The second thing you should do is give your employees something to look forward to, plan around, and anticipate. Tons of Disney trips and week-long jaunts to Europe have been canceled, but renting a house somewhere beautiful and isolated is still a viable vacation option.
Encourage your people to rent a house or go camping for a week. If you can, offer to have the company pay for one or two nights of the vacation. And try to schedule it as far out as you can — send people away to go see fall foliage in a cabin in Vermont. Help book an early spring Hudson River Valley rental house for an employee who you know loves hiking. Give them something to look forward to. Many might be unwilling to plan that far ahead; that’s why you incentivize them by offering to pay for the first night.
This isn’t easy, and it won’t get easier for a while. Schools reopening next month is a huge variable, and things may get worse then.
The most important thing you can give your team is understanding and support. I know that’s tough to do right now; you’re supposed to look out for the business and you need everyone to be as productive as possible. But everybody’s losing this year, not just you. If you hope to thrive when this is all over, you’ll need to have taken care of your people in the interim.
I Wish I Had Better Advice
This newsletter is called “CTO Worries”, not “CTO Solutions”. I discussed these topics with a group of CTOs last week, and this is the best we could come up with! If nothing else, take solace in the fact that nobody actually knows what they’re doing right now. There’s no guidebook. We simply have to rely on our experience and intuition.

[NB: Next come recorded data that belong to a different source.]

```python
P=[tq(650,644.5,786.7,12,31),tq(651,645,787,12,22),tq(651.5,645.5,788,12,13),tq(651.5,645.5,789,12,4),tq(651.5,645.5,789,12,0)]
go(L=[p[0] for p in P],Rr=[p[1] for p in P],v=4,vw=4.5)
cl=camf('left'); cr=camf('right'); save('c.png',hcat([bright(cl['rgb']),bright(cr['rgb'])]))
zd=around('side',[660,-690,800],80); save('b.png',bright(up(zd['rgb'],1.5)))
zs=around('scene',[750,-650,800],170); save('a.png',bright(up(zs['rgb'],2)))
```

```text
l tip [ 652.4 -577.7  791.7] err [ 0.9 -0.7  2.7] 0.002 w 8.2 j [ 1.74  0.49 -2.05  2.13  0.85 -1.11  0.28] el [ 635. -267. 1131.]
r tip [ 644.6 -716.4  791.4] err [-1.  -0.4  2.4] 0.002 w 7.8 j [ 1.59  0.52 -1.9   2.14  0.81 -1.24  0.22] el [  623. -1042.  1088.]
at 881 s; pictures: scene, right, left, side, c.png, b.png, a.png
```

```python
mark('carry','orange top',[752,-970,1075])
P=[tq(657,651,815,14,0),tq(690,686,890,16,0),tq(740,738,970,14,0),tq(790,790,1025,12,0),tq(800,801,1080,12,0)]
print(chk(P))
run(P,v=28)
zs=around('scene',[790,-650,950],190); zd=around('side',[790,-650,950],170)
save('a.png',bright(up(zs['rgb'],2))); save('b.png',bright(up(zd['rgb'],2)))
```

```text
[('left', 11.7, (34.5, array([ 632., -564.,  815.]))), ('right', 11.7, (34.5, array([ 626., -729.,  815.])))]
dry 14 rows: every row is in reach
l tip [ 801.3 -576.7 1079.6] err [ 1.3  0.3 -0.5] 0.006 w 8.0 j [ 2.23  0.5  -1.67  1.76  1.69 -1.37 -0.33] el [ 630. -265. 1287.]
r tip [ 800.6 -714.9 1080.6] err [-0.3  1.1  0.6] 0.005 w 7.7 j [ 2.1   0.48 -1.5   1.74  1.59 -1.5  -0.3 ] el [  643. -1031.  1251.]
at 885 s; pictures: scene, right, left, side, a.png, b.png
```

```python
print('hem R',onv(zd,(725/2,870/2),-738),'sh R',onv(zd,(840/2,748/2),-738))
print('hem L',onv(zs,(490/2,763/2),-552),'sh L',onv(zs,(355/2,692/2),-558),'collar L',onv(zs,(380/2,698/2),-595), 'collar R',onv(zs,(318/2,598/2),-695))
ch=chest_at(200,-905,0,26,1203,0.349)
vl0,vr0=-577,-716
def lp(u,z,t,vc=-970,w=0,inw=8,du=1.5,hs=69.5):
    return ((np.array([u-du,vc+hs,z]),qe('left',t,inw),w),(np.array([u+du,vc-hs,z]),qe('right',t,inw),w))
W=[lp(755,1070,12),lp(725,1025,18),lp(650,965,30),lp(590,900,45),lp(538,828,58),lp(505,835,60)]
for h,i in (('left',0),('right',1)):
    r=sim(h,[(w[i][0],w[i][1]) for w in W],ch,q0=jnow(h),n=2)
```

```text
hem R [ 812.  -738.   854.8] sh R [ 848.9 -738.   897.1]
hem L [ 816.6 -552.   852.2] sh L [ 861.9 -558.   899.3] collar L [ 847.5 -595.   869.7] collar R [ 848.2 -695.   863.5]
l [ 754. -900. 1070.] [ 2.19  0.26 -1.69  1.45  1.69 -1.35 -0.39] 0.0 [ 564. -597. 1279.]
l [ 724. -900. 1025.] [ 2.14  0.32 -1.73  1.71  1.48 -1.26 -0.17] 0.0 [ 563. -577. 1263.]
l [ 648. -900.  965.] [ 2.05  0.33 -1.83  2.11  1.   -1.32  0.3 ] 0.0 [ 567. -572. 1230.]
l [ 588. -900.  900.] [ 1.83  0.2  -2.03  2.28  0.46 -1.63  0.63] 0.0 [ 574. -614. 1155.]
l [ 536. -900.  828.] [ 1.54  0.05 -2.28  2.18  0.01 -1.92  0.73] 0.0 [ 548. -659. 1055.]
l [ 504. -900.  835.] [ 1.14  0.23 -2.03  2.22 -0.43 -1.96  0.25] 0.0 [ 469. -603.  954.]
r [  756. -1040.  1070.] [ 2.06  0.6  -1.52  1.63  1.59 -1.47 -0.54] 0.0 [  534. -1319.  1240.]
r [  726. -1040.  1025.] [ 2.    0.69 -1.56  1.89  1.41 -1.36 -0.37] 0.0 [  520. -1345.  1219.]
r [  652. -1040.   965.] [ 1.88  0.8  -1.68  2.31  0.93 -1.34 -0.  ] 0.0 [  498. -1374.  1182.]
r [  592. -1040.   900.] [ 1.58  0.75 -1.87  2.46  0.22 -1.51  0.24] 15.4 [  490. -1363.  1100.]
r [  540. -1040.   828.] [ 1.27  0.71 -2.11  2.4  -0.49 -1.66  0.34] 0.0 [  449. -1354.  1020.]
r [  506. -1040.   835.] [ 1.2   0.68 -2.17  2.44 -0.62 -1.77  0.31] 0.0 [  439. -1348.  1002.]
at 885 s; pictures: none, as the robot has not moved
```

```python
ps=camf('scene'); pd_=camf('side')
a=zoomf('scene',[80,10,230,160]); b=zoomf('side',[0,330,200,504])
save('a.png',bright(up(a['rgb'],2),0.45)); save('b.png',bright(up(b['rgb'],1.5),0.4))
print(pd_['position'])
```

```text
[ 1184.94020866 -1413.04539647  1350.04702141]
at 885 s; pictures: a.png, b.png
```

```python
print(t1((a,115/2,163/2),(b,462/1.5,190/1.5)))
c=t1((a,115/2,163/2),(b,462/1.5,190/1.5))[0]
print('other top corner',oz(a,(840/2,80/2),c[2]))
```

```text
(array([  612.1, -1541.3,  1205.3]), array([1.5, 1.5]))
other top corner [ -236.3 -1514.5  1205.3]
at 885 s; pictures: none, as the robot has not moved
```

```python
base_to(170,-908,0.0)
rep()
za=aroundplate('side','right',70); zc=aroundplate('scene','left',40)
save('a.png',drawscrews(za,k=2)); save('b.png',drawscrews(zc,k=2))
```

We all seemed to agree on the core points though: for the duration of this pandemic we will likely need to take a more active role than usual in our employees’ personal morale. Typically, CTOs worry about team morale insofar as their relationship to their job goes; but a CTO managing a team of 30 simply can’t delve into individuals’ personal lives to help out. Now, you might have to.
You have to make the time to do these things, and you have to advocate for your employees moreso than you ever have. You’d have no problem shelling out $1000 to send someone to a conference; shell out that same $1000 to pay for a nature retreat instead! That simple act of generosity will simultaneously give your team something to look forward to and also show that you’re serious about supporting your people through this.